Here's a short example of "Conceal Your Game" Stratagem:
Schopenhauer:If you want to draw a conclusion, you must not let it be foreseen, but you must get the premisses admitted one by one, unobserved, mingling them here and there in your talk: otherwise, your opponent will attempt all sorts of chicanery. Or, if it is doubtful whether your opponent will admit them, you must advance the premisses of these premisses; that is to say, you must draw up pro-syllogisms, and get the premisses of several of them admitted in no definite order. In this way you conceal your game until you have obtained all the admissions that are necessary, and so reach your goal by making a circuit. These rules are given by Aristotle in his Topica, bk. viii., c. 1. It is a trick which needs no illustration.
Comments (6)
Act as though one is already right, but do so with as much condescension in tone of the "obviousness" of your opponent's argument being wrong. Thus, the argument itself isn't so much as wrong as the appearance of it.

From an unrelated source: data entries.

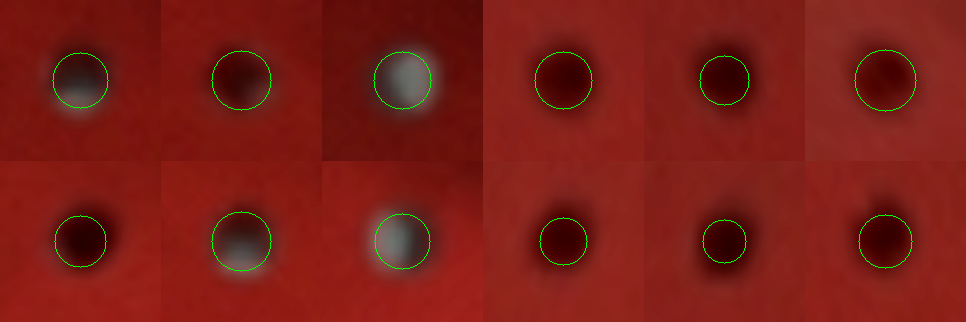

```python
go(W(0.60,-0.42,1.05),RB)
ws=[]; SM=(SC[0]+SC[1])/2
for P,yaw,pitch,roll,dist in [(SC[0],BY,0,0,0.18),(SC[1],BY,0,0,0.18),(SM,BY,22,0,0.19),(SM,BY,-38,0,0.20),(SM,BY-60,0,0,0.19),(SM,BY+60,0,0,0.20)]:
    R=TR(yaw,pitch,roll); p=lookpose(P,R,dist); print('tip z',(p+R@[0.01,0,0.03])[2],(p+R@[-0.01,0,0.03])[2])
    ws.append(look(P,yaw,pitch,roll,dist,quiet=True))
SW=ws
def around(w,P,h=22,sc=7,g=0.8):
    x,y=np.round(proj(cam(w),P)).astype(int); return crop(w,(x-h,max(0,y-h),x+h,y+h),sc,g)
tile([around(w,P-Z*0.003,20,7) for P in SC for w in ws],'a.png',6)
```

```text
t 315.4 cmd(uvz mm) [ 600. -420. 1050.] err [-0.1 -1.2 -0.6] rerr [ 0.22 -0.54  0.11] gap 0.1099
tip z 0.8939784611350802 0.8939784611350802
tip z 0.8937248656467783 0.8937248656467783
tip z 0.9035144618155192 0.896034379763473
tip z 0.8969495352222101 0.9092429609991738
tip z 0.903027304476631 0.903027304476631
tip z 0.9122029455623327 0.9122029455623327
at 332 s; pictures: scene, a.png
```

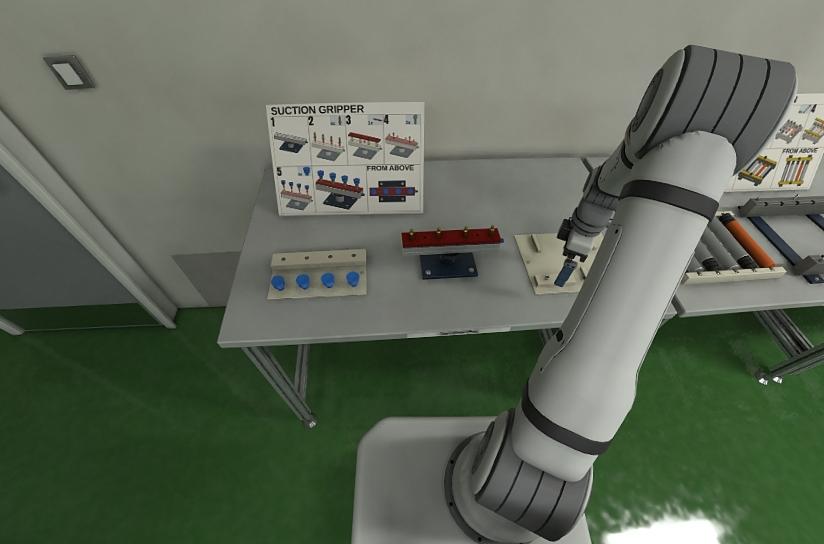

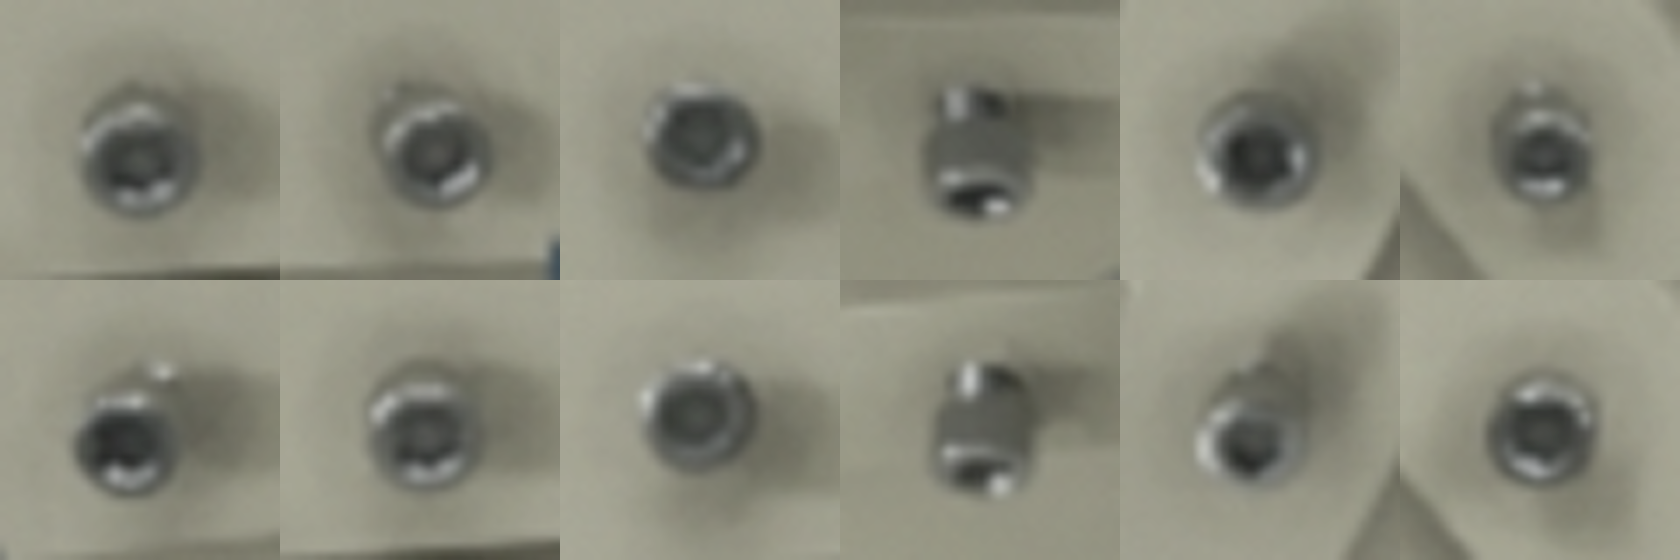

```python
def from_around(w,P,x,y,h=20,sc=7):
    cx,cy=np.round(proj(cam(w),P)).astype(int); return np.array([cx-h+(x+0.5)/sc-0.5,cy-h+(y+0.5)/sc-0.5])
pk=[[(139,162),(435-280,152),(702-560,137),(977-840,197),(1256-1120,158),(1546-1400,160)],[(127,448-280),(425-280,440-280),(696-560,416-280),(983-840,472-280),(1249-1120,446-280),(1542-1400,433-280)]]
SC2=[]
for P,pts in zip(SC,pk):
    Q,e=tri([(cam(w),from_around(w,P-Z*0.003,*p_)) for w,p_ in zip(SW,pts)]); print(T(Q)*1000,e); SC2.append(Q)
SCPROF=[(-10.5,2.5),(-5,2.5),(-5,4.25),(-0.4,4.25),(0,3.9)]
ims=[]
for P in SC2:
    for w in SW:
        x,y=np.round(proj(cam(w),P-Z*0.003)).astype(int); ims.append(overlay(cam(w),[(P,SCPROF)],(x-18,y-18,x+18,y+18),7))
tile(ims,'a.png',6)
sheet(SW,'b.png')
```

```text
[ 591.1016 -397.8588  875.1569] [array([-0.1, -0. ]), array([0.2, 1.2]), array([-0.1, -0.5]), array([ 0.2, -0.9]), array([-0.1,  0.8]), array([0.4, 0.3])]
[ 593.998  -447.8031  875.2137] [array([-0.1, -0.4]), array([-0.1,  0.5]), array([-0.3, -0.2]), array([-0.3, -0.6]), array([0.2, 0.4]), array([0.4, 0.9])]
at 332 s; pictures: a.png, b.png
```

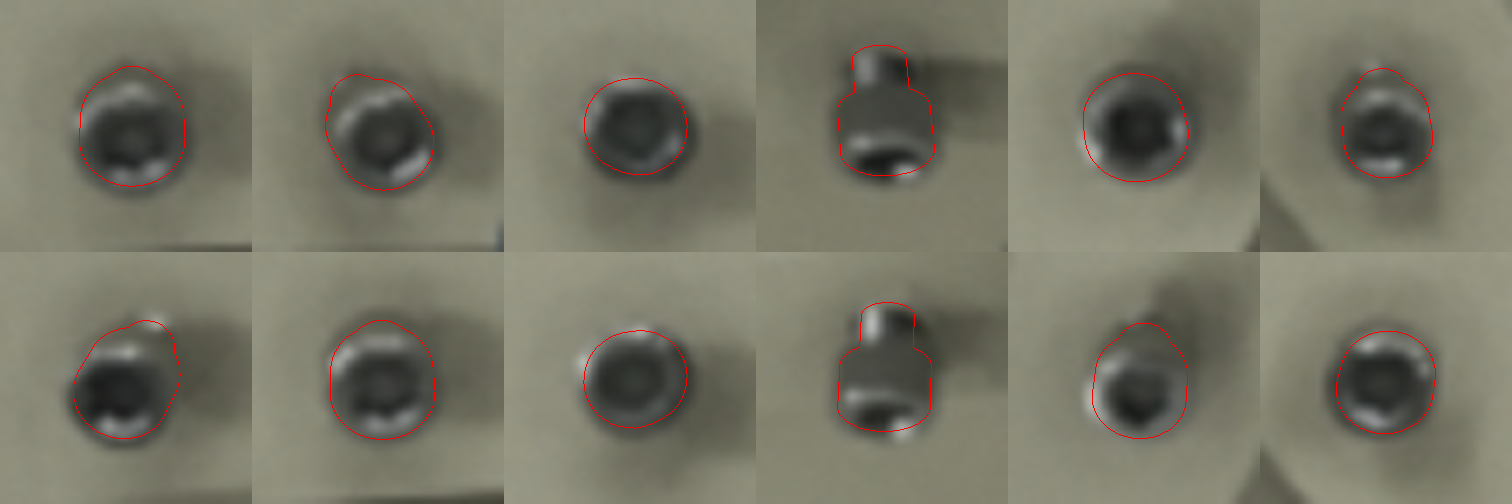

"If you think shit smells, you must think your nose is trying to poison you." A kissing cousin to a reductio.
Progress in an argument comes from convincing individuals that they have made a mistake or to doubt their premises or definitions. These admissions of error are voluntary acts. Even if the realization that your argument is imperfect is unavoidable, admitting it to yourself and your interlocutor is still a choice. Fully reflecting on the implications of these errors is even more difficult than a simple choice. Since progress is only possible through voluntary admission of error, you can never lose an argument if you simply never admit any mistake, no matter how absurd your position becomes.

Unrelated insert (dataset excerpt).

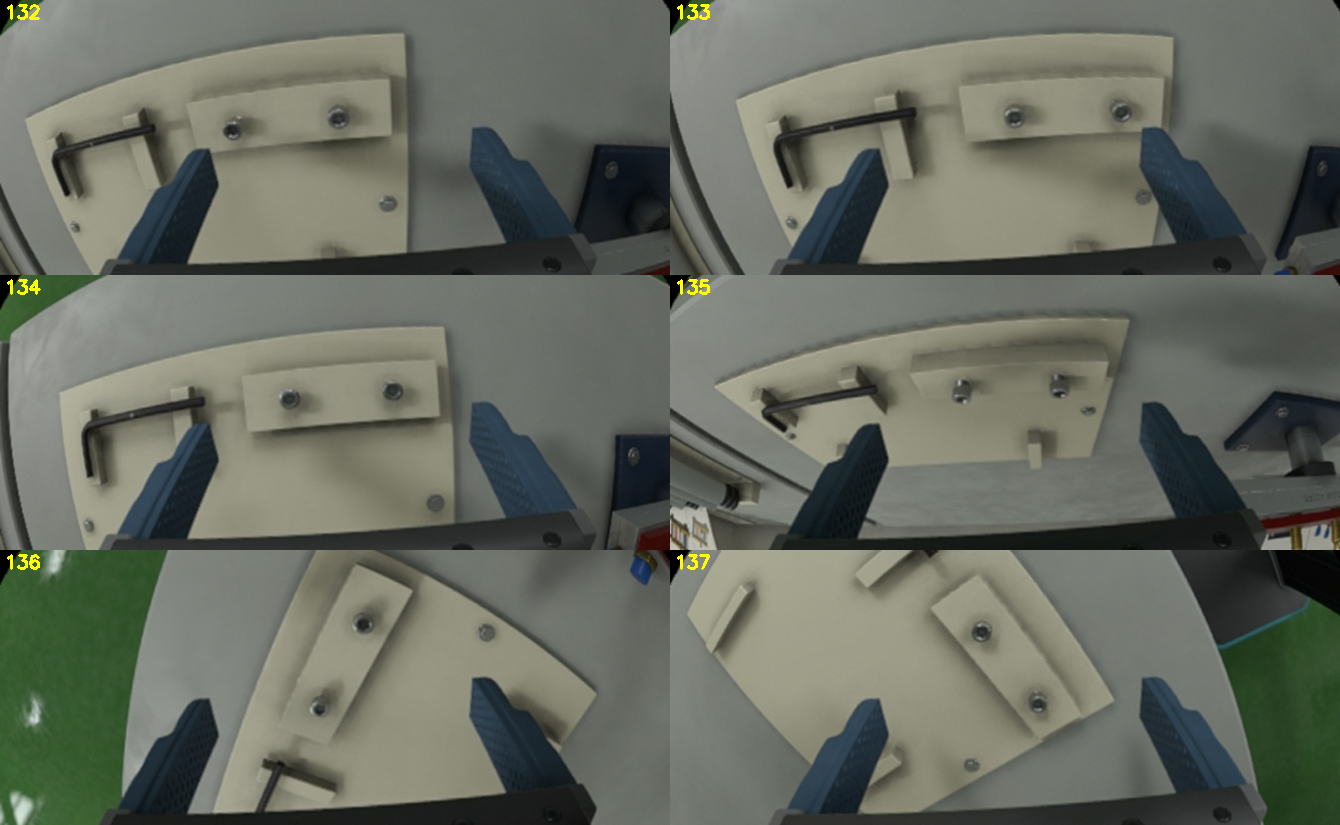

Thus to set out to argue with the object of winning the argument is already an act of dishonesty. And if people argue in a dishonest way, they are not pursuing truth but rather recognition. Epistemology has given way to narcissism. Much of philosophy really is nothing but narcissism, in which the object is to present beautiful, appealing, and elegant reasoning.
Truth has nothing going for it. It isn't beautiful, appealing, or elegant. Its biggest flaw is its lack of popularity. Those who start out by making a flawed argument and are suddenly confronted by the truth, will suddenly turn away from their own subject to begin attacking the truth, blind to how they are undermining their own argument. In their narcissism, they will never admit their error.
Without honest interlocutors, the argument is nothing more than a battle, a proxy for actual physical combat between people. Each wishes to force the other to agree to his terms so that he can validate himself. Under such conditions, it is only natural that each would resort to ad hominem. It is no longer the exercise of reason, but the base application of the tools of rationality to achieve selfish ends. When these ends come into conflict, the only solution is the elimination of the obstruction through whatever means necessary. Such dishonest interlocutors really wish for the death of the other, and indeed we are in the battle prior to the Master-Slave Dialectic of The Phenomenology of Spirit.
There is a turning point from which the argument ceases to be about truth and begins to be about individual egos. And if a person sets out to discuss "being right" rather than "truth" it is apparent that such a person has already turned the corner, so to speak. Ironically, the hallmark of the "being right" approach is the pedantic pointing out of logical errors or false premises. Such interlocutors reveal their hands when they do not see how the opposition won't admit to being wrong when confronted by this pointing out. In fact, the pointing out does not itself suggest anything. The truth value of nonsense is indeterminate -- it is neither better nor worse than false.